Running gentoo, I'm conscious that seems to download everything every time, but it also doesn't download unless something has changed (be it ebuild, use flags, whatever).

I would think it *should* do a shallow git clone, and keep that lying around unless the user explicitly clears it (it leaves enough stuff lying around, why not that), so even if use flags and stuff has changed, it would have no need to get the source afresh unless there really is an upgrade.

But not knowing python, or the guts of portage, I have no way of knowing if that's actually the case ...

Cheers,
Wol

Risk management anyone?

Posted Oct 3, 2024 16:59 UTC (Thu) by pizza (subscriber, #46) [Link] (4 responses)

> How easy is it for a remote download to tell nothing has changed?

There's another aspect to that -- caching is important, but another thing the CI needs to test for is that the original resource is still available.

...I've had plenty of CI runs that _falsely_ succeeded because they used a cached copy of a no-longer-available resource, leading to unexpected failures when (eg) doing a production build or spinning up a new developer environment.

Risk management anyone?

Posted Oct 3, 2024 21:36 UTC (Thu) by LtWorf (subscriber, #124958) [Link] (3 responses)

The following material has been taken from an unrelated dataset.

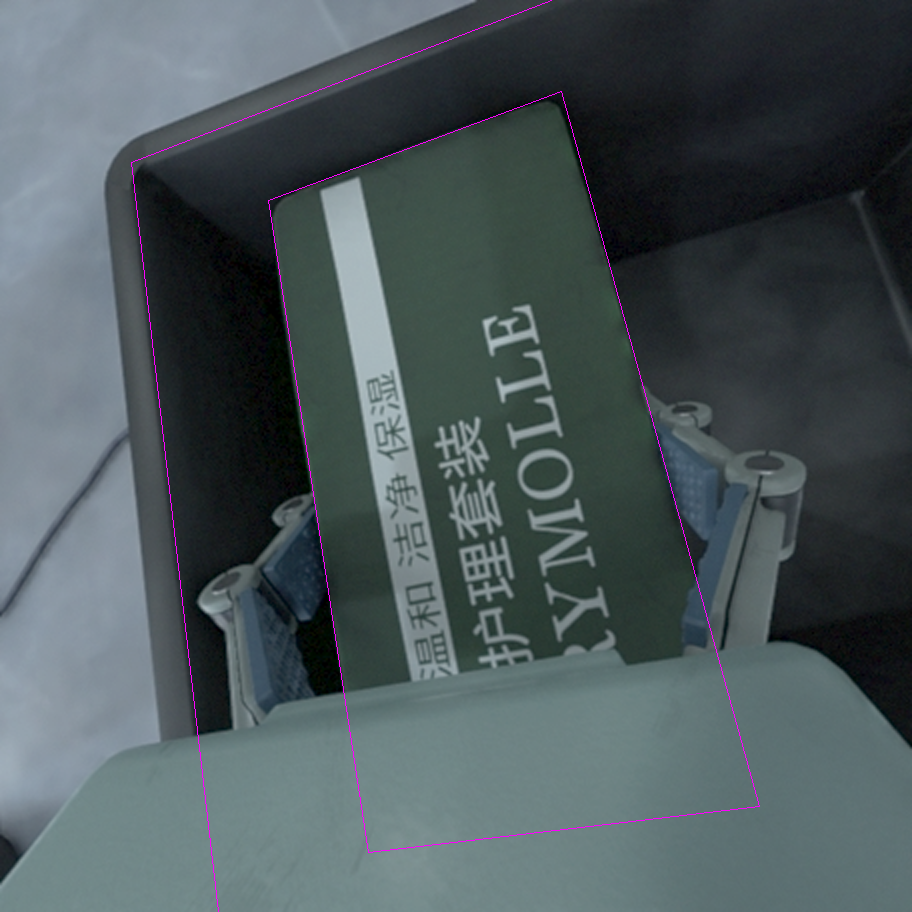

Is it vital to check that the original file is still online 5 thousands times per day?

And what if it isn't?

Debian is full of packages whose original websites are gone. Every once in a while someone uses the last .tar.gz from debian to make a fork.

Risk management anyone?

Posted Oct 3, 2024 21:50 UTC (Thu) by SLi (subscriber, #53131) [Link]

It certainly is vital to check it often if your build does fetch it from somewhere external. Now fetching it from somewhere external may not be the right thing to do, but absolutely, a CI should detect if a build breaks, and a cache would only mask this failure. A proper mirror with no unpredictable expiry rules is another matter.

Risk management anyone?

Posted Oct 3, 2024 21:55 UTC (Thu) by pizza (subscriber, #46) [Link] (1 responses)

> Is it vital to check that the original file is still online 5 thousands times per day?

For a single organization? Probably not. But if it's 50000+ different orgs each checking once a day?

> And what if it isn't?

Then you have to determine why, and adjust your system's data source accordingly.

(Note "original file" can easily point at a private/internal mirror or some sort of SW BoM artifact storage. Granted, some ecosystems make this sort of thing ...challenging to set up and transparently utilize)

Risk management anyone?

Posted Oct 4, 2024 8:22 UTC (Fri) by LtWorf (subscriber, #124958) [Link]

In my own experience, it's most usually few organizations spamming, rather than many organizations. Easy to see because overnight the daily downloads might halve or double. And I doubt it's because thousands of organizations all went to use a different library all in the same day.

Risk management anyone?

Posted Oct 3, 2024 19:46 UTC (Thu) by dskoll (subscriber, #1630) [Link] (1 responses)

It's pretty easy. In my case, the build code was downloading a tarball over HTTPS, so it could easily have used the If-Modified-Since: header.

However, I suspect the build was done one a virtual machine that was spun up from scratch anew each time, so there was no existing tarball for it to check the timestamp against.

Risk management anyone?

Posted Oct 3, 2024 21:39 UTC (Thu) by LtWorf (subscriber, #124958) [Link]

At work at least for local builds I made our system use a cache that gets mounted into the container. It saves considerable amount of time (and allows working on mobile connections) to not download several hundreds of MB of things every time.